Der Innenhof der Klinik in der nordöstlichen Stadt Bindura ist voller Cholerapatienten aus einer Gemeinde namens Kingston Farm. Die lokalen Gesundheitsbehörden planen, dorthin zu fahren und ich frage sie, ob ich mitfahren kann: "Kein Problem, wir kommen gleich, um dich abzuholen."

Sie steigen dann in einen weißen Pick-Up Truck und fahren los. Mich lassen sie im Innenhof stehen und ich frage mich, ob sie zurückkommen werden oder mich einfach sitzen lassen. Es ist Mittagszeit und entsetzlich heiß. Mir wird klar, dass sie Essen gegangen sind. Ich begleite Nick, unseren Wasser- und Sanitärexperten. Im hinteren Teil unseres Wagens sind wir zumindest vor der blendenden Sonne geschützt.
Wir knabbern ein bisschen Snacks, unterhalten und trinken warmes, mit Chlor behandeltes Wasser aus unserem Behälter.

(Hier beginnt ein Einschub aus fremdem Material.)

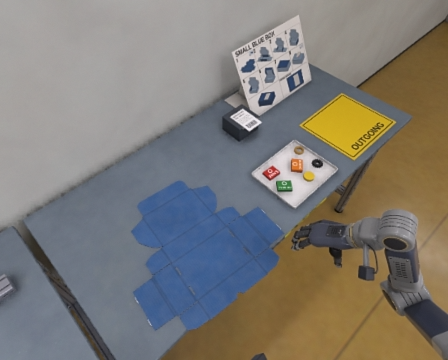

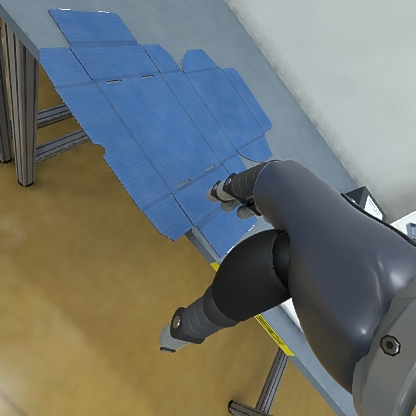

Ein Mitglied unseres Notfallteams, die für Umweltfragen zuständig ist, kommt herüber, um etwas zu trinken zu holen. Ich frage sie, wie es im Camp ist. "Es ist zu heiß!", beschwert sie sich und sagt dazu, dass dort auch ordentlich saubergemacht und desinfiziert werden muss.

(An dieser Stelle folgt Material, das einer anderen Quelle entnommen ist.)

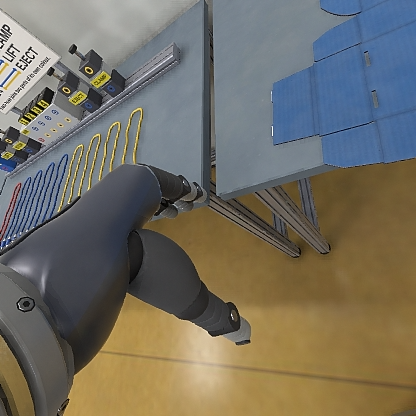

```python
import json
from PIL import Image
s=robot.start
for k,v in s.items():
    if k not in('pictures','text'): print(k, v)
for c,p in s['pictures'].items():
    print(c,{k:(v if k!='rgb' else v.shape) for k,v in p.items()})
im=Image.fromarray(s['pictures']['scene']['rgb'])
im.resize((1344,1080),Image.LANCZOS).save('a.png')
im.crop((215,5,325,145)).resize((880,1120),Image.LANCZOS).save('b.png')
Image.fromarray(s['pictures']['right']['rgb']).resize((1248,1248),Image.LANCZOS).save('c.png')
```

Gerade als ich denke, dass die Mitarbeiter der Gesundheitsbehörde mich nicht mehr abholen werden, kommen sie und stellen ihren Pick-Up vor den Eingang des Camps. "Was denkst du, was sie machen?" frage ich Nick, während wir um die Ecke unserer offenen Hecktür linsen. "Ich weiß nicht, ich nehme an, dass sie Vorräte aufladen." Ich steige aus unserem Auto und laufen  zu ihnen rüber, während ich meine Augen abdunkle. Dann sehe ich, dass sie etwas Längliches, in schwarze Plastikplanen Verpacktes tragen. Ich brauche einen Augenblick bis ich realisiere, dass es sich dabei um eine Leiche handelt. Jemand, der neben mir steht, sagt, dass es eine Schande sei, dass sie den Körper den ganzen Tag lang in der Hitze des Zelts haben liegen lassen.

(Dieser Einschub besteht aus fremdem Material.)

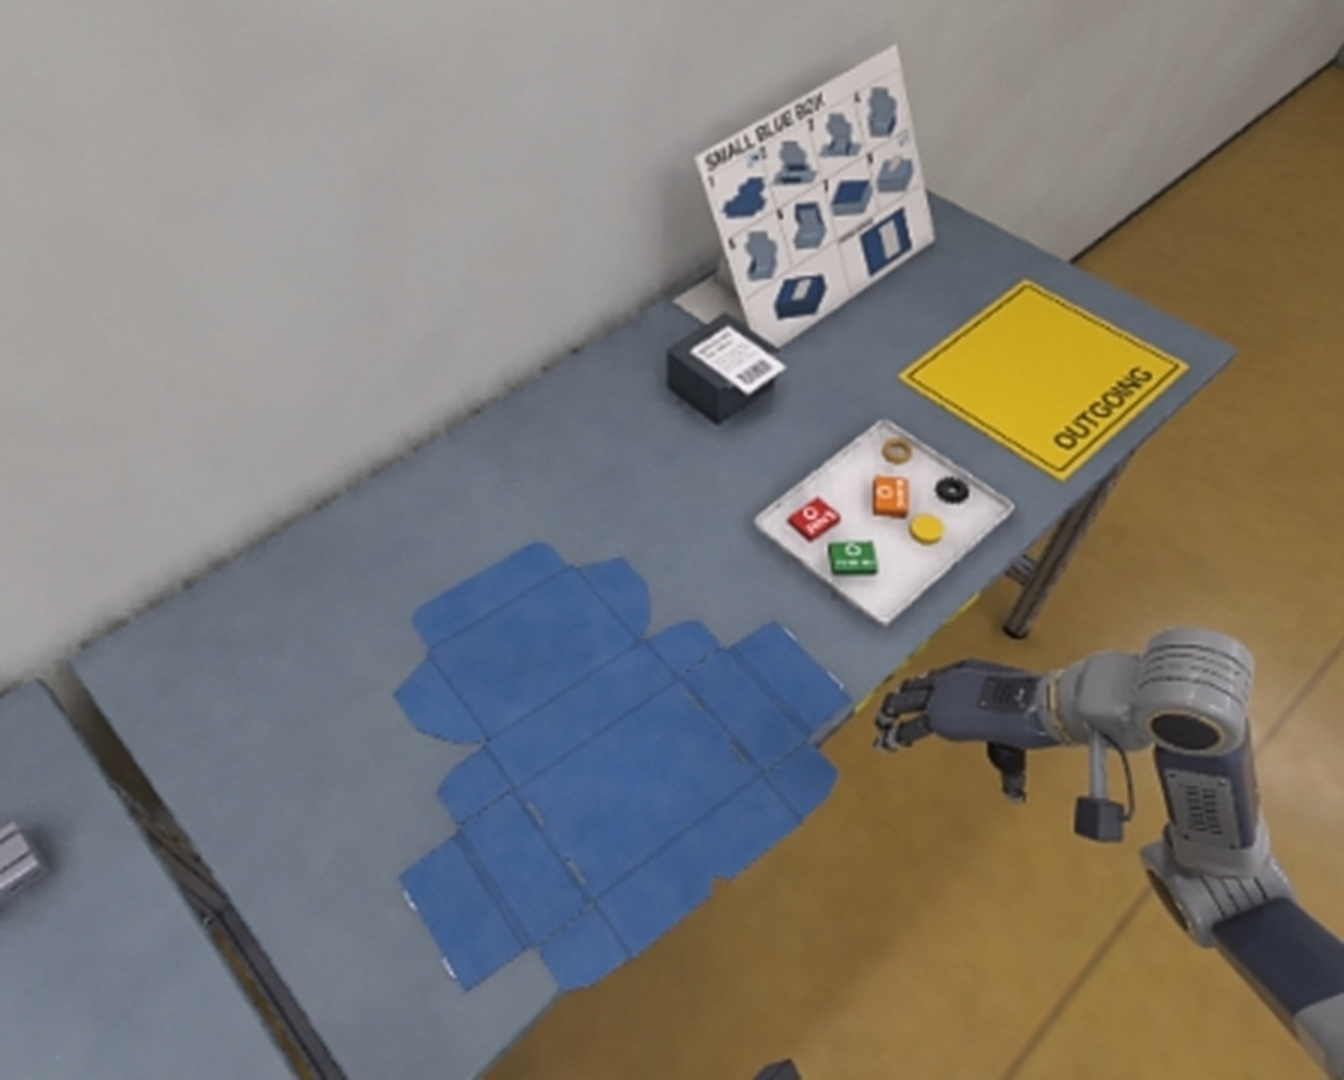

Die einheimischen Männer verstauen den Körper im hinteren Teil des Trucks und winken mich zu sich. Ich fühle mich eher mulmig dabei, in das Auto zu steigen, in dessen hinterem Teil die Leiche liegt. Aber wir steigen alle ein und fahren los. Wir sind zu dritt im hinteren Teil zusammengedrängt und der Mann im dunklen olivfarbenen Arbeitsanzug neben mir dünstet heftigen Chlordunst aus. Um mich herum stellen sich die Leute einander vor, und ich realisiere, dass mein unmittelbarer Nachbar der Bestatter ist. Ich rolle das Fenster noch weiter runter.

Wir fahren aufs Land raus. Da es die heiße Regenzeit ist, ist alles grün und satt. Ich habe noch nie so hohes Gras gesehen - es kommt vor, dass es doppelt so hoch ist wie unser Auto - und es fühlt sich so an, als würden wir durchschwimmen.

Wir halten im Dorf der Verstorbenen: Runde ockergelbe Lehmhütten mit kegelförmigen Stohdächern umgeben von Soyafeldern. Ich finde heraus, dass die Verstorbene eine alte Dame ist, die keine Verwandten hat, die sich um ihre Beerdigung kümmern würden. Während wir wieder durch hohes Gras "tauchen" denke ich an ihr Leben, das nun vorbei ist. Ich frage mich, wer sie war, was ihre Sorgen und Freuden waren. Wie viele Leben hat dieses Bakterium bereits genommen, das dieses schöne Land geißelt?

Einer der jungen Männer, die vorher auf unseren Wagen gesprungen sind, um mit der Beerdigung zu helfen, schlägt an die Seite des Trucks, um uns ein "Stop" zu signalisieren. Ich frage mich, ob etwas heruntergefallen ist, bemerke dann aber, dass da ein kleiner Weg durch Bäume und Gras führt. Ich laufe mit, und sehe eine Lichtung mit orangenen Blumen, die sich unterhalb davon ausbreiten. Es ist sehr friedlich. Ein schöner Ort für die letzte Ruhe.